King Jeremy glanced in the side mirrors again. It was definitely the same Range Rover and it was closing on them fast. They must have been augmented somehow, which worried him. He’d heard rumours of other agencies that knew about the lost tech. He’d heard names like the City of Brass and the Circle but nothing more than that. If the goth girl was living tech, it could explain why others would be interested. He assumed they hadn’t fallen for the cosmetic changes they’d made to the van. The gunfight had been fun but he didn’t relish another.
Dracimus was next to him in the van’s cab. He hadn’t stopped talking about the fight and shooting the blond guy.
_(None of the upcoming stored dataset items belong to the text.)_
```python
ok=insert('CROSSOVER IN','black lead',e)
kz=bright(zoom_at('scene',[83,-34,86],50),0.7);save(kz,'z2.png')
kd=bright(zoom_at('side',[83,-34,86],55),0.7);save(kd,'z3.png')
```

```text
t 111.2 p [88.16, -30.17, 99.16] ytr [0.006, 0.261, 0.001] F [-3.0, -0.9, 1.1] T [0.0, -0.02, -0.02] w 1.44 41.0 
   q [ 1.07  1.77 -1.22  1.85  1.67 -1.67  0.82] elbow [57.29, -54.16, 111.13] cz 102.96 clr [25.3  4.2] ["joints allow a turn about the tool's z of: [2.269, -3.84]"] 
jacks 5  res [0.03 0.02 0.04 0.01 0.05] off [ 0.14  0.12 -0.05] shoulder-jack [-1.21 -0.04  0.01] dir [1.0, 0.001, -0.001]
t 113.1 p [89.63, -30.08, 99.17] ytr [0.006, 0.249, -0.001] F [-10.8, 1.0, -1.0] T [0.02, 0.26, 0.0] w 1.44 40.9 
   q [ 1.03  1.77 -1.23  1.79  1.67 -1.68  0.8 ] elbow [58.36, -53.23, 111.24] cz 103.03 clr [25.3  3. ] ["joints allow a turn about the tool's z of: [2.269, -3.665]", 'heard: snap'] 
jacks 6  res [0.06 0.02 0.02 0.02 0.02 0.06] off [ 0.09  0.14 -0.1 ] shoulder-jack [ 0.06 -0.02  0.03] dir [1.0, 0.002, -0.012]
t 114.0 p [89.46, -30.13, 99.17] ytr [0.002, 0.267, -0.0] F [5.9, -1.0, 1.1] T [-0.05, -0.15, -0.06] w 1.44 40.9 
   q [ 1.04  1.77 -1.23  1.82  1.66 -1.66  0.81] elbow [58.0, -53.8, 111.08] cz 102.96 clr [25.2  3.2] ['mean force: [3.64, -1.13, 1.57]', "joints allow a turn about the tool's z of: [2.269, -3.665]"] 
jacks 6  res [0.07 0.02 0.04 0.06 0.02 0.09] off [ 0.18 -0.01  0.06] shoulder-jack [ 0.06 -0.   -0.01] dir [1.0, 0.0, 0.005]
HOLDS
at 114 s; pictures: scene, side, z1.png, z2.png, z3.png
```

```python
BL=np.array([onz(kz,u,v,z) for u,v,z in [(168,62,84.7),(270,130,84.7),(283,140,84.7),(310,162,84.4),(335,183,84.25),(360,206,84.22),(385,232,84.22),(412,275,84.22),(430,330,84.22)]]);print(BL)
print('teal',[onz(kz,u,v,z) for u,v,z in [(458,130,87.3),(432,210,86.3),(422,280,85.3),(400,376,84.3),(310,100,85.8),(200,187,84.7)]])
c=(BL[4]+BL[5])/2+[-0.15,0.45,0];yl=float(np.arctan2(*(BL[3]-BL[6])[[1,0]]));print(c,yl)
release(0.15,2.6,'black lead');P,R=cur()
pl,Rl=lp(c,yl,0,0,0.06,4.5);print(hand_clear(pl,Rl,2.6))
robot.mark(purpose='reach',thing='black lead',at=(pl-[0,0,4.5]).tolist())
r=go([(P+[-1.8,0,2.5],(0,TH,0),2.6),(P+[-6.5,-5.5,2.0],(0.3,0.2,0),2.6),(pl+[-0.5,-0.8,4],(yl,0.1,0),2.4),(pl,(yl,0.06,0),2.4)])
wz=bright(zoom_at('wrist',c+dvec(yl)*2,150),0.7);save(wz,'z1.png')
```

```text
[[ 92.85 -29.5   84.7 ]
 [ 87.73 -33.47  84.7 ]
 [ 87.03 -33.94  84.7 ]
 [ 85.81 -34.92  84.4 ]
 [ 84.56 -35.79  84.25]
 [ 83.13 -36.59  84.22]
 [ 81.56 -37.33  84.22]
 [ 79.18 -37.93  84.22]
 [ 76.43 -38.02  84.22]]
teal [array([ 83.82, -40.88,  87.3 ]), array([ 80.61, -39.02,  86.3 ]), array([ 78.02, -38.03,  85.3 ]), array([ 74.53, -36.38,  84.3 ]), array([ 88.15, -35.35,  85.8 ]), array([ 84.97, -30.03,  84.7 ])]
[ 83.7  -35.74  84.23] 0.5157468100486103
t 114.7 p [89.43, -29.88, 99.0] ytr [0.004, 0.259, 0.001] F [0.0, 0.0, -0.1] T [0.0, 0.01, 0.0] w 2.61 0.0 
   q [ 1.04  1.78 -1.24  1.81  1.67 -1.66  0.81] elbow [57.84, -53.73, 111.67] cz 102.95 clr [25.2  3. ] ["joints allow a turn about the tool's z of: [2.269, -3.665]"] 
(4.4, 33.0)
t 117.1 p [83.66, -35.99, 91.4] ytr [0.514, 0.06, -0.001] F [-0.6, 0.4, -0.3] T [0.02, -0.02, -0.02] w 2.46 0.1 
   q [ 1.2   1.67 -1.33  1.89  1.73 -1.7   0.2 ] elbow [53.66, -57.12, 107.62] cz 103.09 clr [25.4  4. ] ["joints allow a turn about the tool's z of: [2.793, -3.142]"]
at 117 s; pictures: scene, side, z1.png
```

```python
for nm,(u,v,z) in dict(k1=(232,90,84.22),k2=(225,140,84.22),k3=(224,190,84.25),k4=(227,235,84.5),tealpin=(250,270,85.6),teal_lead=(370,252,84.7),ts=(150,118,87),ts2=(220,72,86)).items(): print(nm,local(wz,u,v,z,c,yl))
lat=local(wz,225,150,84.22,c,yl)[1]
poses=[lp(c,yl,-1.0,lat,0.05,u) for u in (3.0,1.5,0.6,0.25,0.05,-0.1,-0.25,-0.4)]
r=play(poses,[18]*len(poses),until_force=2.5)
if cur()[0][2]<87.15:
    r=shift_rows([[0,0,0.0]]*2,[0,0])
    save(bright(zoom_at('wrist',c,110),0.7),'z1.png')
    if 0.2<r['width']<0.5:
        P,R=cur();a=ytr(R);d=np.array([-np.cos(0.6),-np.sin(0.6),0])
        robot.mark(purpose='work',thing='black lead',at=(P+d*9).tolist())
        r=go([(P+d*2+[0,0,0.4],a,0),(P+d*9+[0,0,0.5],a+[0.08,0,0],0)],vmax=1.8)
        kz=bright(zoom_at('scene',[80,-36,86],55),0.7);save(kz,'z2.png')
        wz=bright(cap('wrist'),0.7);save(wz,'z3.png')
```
Baron Albedo was in the back looking after the girl and stopping Inflictor from doing anything to her. Jeremy was trying to decide whether or not to try and bluff it or put some more of his uploaded skills into use and drive like he was playing Fire and Gasoline. British cars were boring. He had a pretty good visual overlay to make the whole thing look cooler if he went for it. He wanted to, but getting out of the country stealthily would make life easier.